Otilino Tenorio

Personal information
- Full name: Otilino George Tenorio Bastidas
- Date of birth: 1 February 1980
- Place of birth: Guayaquil, Ecuador
- Date of death: 7 May 2005 (aged 25)
- Position: Forward

Senior career*
- Years: Team / Apps / (Gls)
- 1998–2003: Emelec / 142 / (43)
- 2001: → Santa Rita (loan)
- 2004: Al-Nassr
- 2004–2005: El Nacional / 19 / (13)

International career
- 2002–2005: Ecuador / 13 / (5)

= Otilino Tenorio =

Ecuadorian footballer (1980-2005)

Otilino George Tenorio Bastidas (1 February 1980 – 7 May 2005) was an Ecuadorian professional footballer who played as a forward.

==Club career==
Tenorio was born in Guayaquil, Ecuador. His nickname was 'Spiderman', because when he scored a goal in a football match he would cover his head with a Spider-Man mask as he celebrated.

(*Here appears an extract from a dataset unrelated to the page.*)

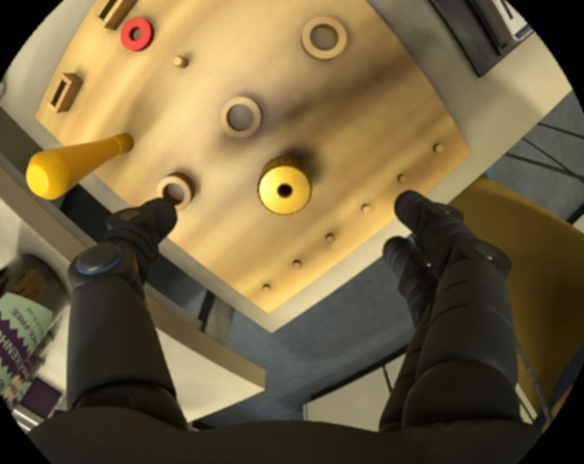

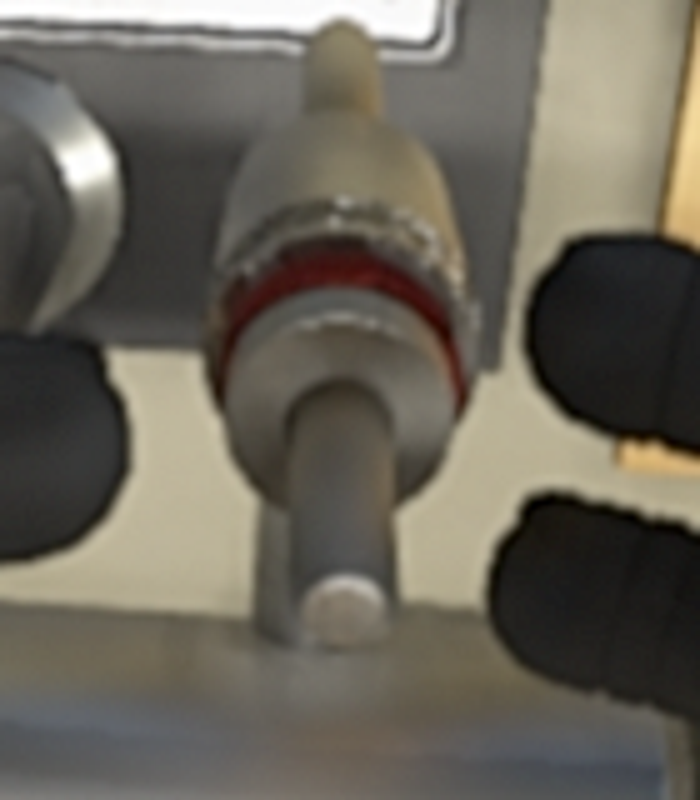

He joined Emelec of Guayaquil when he was eleven, and went on to play for the club at a professional level. He was noted for his good finishing ability and his flamboyant mask celebration was enjoyed by many. In 2004, he moved to Saudi Arabian club Al-Nasr, where he had trouble settling and eventually moved back to Ecuador to play for El Nacional of Quito.

==International career==
Tenorio was first selected for the Ecuador national team in 2004; however he did not play any matches that year due to an injury. By 2005, he had recovered and made some impressive displays both for his club and country.

==Death==
Tenorio died in May 2005 due to an automobile accident suffered when he was travelling to Quevedo, to visit his family. The accident happened three days after he played for his country in a 1–0 win over Paraguay, which was a friendly match played in New York City. The car in which he was travelling collided with a gas truck on the Santo Domingo-Quevedo road. He was twenty-five.

As a homage to Tenorio during the 2006 FIFA World Cup, former teammate Iván Kaviedes pulled on a Yellow 'Spiderman' mask after scoring the third goal of Ecuador's triumphant 3–0 win over Costa Rica.